Summary
In MunicipalImprovement Co. v. Thompson, 201 Cal. 629, at page 632 [ 258 P. 955], a thirty-day notice was held good when only twenty days was required by the statute.
Summary of this case from Sacramento Municipal Utility District v. All Parties and PersonsOpinion
Docket No. S.F. 11788.
July 23, 1927.
APPEAL from a judgment of the Superior Court of San Mateo County. George H. Buck, Judge. Reversed.
The facts are stated in the opinion of the court.
Franklin Swart, John D. Willard, Gilbert D. Ferrell, James T. O'Keefe, J.E. McCurdy and J.W. Coleberd for Appellants.
Kirkbride Gordon for Respondent.
Everett W. Mattoon, County Counsel, Los Angeles County, and J.H. O'Connor, Assistant County Counsel, Amici Curiae, in Support of Petition for Rehearing.

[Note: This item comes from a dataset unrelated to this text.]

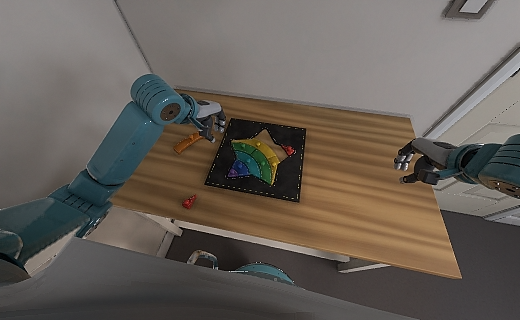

This action was commenced in the superior court in and for the county of San Mateo to compel the chairman of the board of supervisors of said county to sign a contract awarded by said board to the plaintiff for the performance of certain street work in a proceeding had and taken under the Road District Improvement Act of 1907 (Stats. 1907, p. 806), as amended. From a judgment in favor of the plaintiff the defendants have appealed. In their answer the defendants allege and now urge that the said proceedings are invalid for reasons which will be considered.

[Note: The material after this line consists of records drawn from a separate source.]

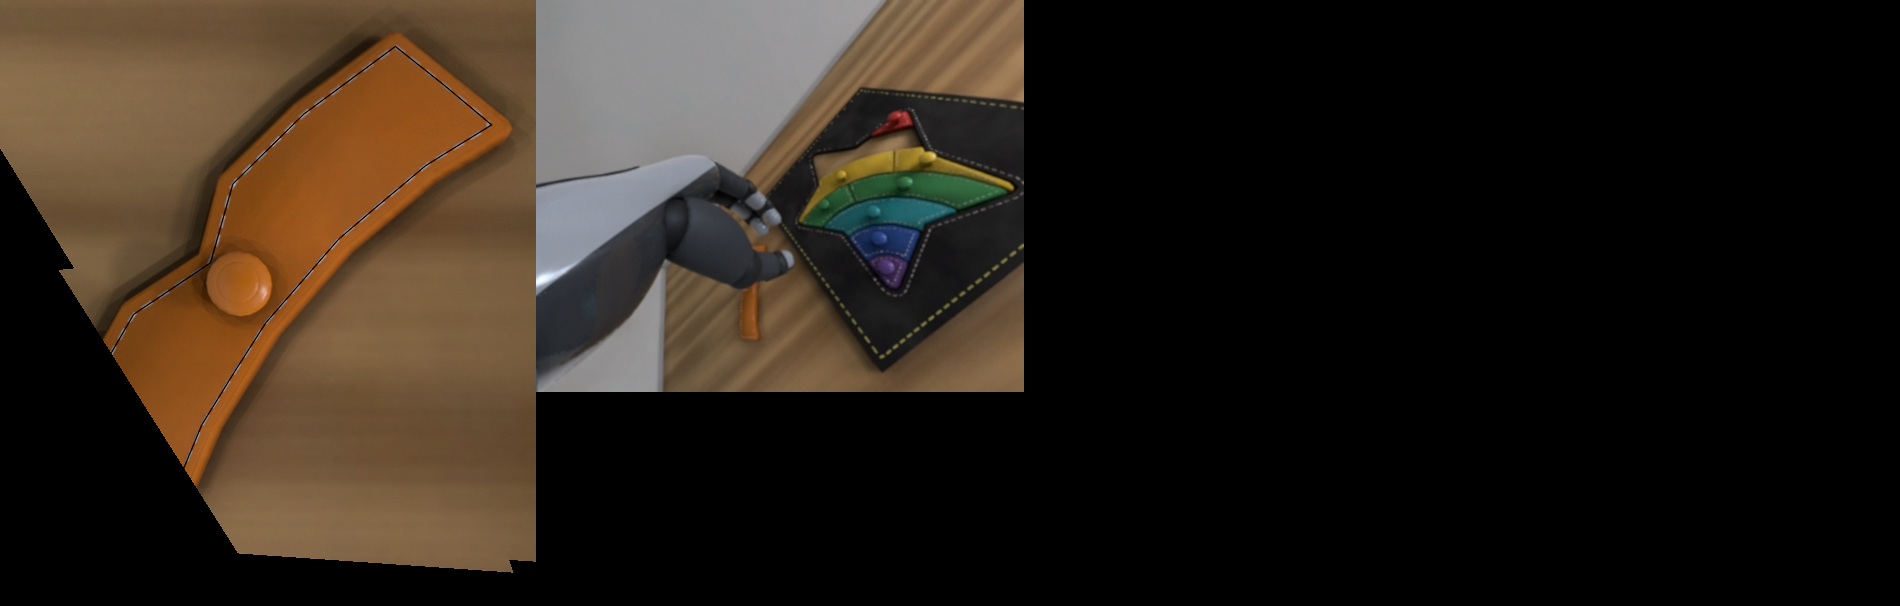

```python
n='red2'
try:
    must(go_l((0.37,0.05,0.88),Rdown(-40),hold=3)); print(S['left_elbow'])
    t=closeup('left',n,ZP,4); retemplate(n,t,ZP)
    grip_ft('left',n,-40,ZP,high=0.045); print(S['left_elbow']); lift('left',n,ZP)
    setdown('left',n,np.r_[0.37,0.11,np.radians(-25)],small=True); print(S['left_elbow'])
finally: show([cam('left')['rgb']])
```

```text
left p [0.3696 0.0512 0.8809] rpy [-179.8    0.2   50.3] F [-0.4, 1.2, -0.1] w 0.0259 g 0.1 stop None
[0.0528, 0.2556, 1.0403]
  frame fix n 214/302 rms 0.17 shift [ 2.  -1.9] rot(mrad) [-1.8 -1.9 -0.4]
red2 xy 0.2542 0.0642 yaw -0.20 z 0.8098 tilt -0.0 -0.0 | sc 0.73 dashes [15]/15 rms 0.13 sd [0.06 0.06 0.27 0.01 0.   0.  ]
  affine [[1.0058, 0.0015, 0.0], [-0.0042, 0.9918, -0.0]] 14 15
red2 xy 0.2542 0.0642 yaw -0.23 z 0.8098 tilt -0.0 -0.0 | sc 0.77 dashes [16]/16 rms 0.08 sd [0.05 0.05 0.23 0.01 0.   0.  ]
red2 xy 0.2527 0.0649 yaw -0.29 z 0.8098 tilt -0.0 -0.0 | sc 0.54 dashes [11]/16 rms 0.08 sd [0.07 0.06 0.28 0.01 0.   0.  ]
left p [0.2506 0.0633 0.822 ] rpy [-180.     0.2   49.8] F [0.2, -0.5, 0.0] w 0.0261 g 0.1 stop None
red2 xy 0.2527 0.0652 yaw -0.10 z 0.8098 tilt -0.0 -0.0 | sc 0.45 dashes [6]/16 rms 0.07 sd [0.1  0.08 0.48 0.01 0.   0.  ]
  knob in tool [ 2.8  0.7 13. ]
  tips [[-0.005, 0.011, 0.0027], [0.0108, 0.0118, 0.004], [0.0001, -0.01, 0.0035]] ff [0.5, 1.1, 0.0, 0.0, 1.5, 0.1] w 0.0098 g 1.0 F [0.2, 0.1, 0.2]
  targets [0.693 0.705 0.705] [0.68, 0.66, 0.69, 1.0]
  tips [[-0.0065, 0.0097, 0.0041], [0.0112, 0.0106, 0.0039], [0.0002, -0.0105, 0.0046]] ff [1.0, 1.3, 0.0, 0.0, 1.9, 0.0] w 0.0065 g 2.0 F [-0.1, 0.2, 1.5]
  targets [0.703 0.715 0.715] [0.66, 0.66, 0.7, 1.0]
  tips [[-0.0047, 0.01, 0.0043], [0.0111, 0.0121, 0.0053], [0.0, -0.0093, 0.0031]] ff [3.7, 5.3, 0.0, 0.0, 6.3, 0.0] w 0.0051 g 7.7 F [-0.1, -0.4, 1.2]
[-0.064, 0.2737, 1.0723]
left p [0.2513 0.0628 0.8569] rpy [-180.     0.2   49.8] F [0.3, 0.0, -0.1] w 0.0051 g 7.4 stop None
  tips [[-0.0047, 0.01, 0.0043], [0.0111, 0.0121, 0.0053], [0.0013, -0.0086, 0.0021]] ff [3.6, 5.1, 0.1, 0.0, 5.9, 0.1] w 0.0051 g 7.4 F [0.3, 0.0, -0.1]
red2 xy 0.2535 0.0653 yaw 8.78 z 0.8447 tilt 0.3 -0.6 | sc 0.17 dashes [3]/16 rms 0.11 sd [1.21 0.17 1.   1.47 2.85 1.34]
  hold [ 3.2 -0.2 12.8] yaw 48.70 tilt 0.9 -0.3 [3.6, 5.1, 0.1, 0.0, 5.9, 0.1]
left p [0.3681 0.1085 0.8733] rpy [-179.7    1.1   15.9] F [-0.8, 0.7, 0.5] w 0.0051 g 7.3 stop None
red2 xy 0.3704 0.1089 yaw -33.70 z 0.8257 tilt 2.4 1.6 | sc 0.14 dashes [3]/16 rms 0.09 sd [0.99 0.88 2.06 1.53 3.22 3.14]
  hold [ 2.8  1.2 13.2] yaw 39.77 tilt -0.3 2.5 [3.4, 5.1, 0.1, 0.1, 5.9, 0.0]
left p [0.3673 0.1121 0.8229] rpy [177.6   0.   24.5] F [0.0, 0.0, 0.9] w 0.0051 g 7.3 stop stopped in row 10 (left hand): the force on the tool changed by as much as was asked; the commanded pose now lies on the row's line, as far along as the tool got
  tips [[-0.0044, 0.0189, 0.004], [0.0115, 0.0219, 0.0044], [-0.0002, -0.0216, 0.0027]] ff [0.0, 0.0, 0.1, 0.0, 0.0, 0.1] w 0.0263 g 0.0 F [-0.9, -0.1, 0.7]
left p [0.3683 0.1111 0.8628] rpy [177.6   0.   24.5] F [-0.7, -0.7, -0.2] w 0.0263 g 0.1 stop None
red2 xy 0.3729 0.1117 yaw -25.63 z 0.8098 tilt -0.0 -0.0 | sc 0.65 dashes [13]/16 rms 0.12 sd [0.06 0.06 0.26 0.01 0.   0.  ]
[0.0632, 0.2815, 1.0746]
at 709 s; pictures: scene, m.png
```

The resolution of intention was published on the fifteenth, twenty-second and twenty-ninth days of September, 1923, and the "Notice of Road District Improvement" was posted on September 25th. On October 15th the board of supervisors proceeded to hear such objections as were offered against the work, including those of the defendants other than the defendant chairman of said board, and on the same day the board adopted a resolution ordering the work to be done and fixing the time for the reception of bids on November 5th. Notice to bidders was duly posted and published, the bids were received, opened, and examined and on November 19, 1923, the board adopted a resolution awarding the contract to the plaintiff. Subsequently a form of contract was presented to the defendant chairman of said board for his signature. He refused to sign the contract on the ground that he had been advised by counsel for certain interested property owners that the proceedings were irregular and that he thought, in the interest of all concerned, the legality of the proceedings should be tested in court. This action was accordingly commenced to compel the execution of the contract.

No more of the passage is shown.